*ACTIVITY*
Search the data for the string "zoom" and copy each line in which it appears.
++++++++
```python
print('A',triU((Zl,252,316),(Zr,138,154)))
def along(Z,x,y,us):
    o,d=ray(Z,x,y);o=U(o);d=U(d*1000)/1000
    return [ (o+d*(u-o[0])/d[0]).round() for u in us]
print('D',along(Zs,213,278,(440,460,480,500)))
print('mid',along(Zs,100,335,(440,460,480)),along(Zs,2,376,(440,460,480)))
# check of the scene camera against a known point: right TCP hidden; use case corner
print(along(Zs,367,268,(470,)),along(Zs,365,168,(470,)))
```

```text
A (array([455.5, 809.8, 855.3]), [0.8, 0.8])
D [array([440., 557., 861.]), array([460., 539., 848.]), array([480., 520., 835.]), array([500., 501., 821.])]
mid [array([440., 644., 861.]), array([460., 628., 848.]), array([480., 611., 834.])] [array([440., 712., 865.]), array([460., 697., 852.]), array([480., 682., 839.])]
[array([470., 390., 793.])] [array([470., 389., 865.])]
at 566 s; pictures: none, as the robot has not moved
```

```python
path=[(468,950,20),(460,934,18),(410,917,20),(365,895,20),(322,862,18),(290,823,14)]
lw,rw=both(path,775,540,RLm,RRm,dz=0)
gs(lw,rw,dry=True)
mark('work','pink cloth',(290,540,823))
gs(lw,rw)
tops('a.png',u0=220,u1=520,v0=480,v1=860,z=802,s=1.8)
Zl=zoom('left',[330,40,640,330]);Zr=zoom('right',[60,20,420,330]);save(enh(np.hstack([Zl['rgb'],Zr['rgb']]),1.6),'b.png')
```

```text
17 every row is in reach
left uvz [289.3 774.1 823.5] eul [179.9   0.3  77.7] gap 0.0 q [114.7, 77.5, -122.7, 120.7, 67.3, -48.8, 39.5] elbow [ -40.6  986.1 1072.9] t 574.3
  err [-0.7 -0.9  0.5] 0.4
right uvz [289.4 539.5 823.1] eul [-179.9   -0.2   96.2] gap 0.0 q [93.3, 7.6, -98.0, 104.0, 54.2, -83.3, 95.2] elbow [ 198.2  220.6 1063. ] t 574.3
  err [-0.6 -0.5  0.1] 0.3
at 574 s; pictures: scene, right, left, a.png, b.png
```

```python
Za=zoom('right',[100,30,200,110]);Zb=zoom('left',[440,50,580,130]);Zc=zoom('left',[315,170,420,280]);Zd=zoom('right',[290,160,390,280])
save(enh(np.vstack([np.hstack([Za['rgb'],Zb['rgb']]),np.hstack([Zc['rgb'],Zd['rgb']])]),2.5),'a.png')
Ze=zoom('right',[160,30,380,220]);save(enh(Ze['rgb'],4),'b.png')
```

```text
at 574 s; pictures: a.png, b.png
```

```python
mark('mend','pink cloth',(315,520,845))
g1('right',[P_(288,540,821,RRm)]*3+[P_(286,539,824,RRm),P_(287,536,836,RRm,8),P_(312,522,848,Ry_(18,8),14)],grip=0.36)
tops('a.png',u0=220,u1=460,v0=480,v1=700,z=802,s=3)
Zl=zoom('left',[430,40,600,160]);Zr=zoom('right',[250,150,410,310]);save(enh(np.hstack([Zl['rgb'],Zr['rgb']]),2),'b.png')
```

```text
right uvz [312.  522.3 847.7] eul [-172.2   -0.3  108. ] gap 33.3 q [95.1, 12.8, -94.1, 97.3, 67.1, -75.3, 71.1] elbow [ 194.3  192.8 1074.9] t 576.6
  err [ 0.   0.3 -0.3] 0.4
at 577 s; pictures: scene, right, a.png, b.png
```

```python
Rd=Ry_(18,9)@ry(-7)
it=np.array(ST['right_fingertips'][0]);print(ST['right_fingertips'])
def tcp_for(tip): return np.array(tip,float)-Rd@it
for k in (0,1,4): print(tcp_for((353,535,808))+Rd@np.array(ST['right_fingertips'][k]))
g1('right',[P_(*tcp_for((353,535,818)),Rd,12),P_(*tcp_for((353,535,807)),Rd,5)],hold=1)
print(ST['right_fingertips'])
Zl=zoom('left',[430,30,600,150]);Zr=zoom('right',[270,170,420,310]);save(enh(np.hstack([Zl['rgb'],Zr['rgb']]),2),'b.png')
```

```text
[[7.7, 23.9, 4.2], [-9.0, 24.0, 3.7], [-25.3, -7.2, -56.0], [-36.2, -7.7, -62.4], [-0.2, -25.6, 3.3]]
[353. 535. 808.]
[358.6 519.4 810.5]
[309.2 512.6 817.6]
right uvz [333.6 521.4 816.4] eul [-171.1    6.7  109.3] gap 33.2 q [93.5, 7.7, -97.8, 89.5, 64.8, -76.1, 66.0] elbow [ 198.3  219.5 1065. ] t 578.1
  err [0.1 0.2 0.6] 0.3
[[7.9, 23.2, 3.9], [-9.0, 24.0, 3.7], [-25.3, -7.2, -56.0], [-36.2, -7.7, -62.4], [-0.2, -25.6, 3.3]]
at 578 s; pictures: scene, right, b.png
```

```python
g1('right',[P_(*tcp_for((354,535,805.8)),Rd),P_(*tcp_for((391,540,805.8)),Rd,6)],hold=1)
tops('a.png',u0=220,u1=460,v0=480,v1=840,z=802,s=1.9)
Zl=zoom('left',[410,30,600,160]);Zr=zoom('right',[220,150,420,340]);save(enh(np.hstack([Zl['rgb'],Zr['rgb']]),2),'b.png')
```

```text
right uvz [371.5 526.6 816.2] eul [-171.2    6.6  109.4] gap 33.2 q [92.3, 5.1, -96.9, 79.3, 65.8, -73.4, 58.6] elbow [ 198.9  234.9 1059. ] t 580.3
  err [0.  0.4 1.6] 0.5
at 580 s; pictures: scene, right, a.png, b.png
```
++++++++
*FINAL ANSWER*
Zl=zoom('left',[330,40,640,330]);Zr=zoom('right',[60,20,420,330]);save(enh(np.hstack([Zl['rgb'],Zr['rgb']]),1.6),'b.png')
Za=zoom('right',[100,30,200,110]);Zb=zoom('left',[440,50,580,130]);Zc=zoom('left',[315,170,420,280]);Zd=zoom('right',[290,160,390,280])
Ze=zoom('right',[160,30,380,220]);save(enh(Ze['rgb'],4),'b.png')
Zl=zoom('left',[430,40,600,160]);Zr=zoom('right',[250,150,410,310]);save(enh(np.hstack([Zl['rgb'],Zr['rgb']]),2),'b.png')
Zl=zoom('left',[430,30,600,150]);Zr=zoom('right',[270,170,420,310]);save(enh(np.hstack([Zl['rgb'],Zr['rgb']]),2),'b.png')
Zl=zoom('left',[410,30,600,160]);Zr=zoom('right',[220,150,420,340]);save(enh(np.hstack([Zl['rgb'],Zr['rgb']]),2),'b.png')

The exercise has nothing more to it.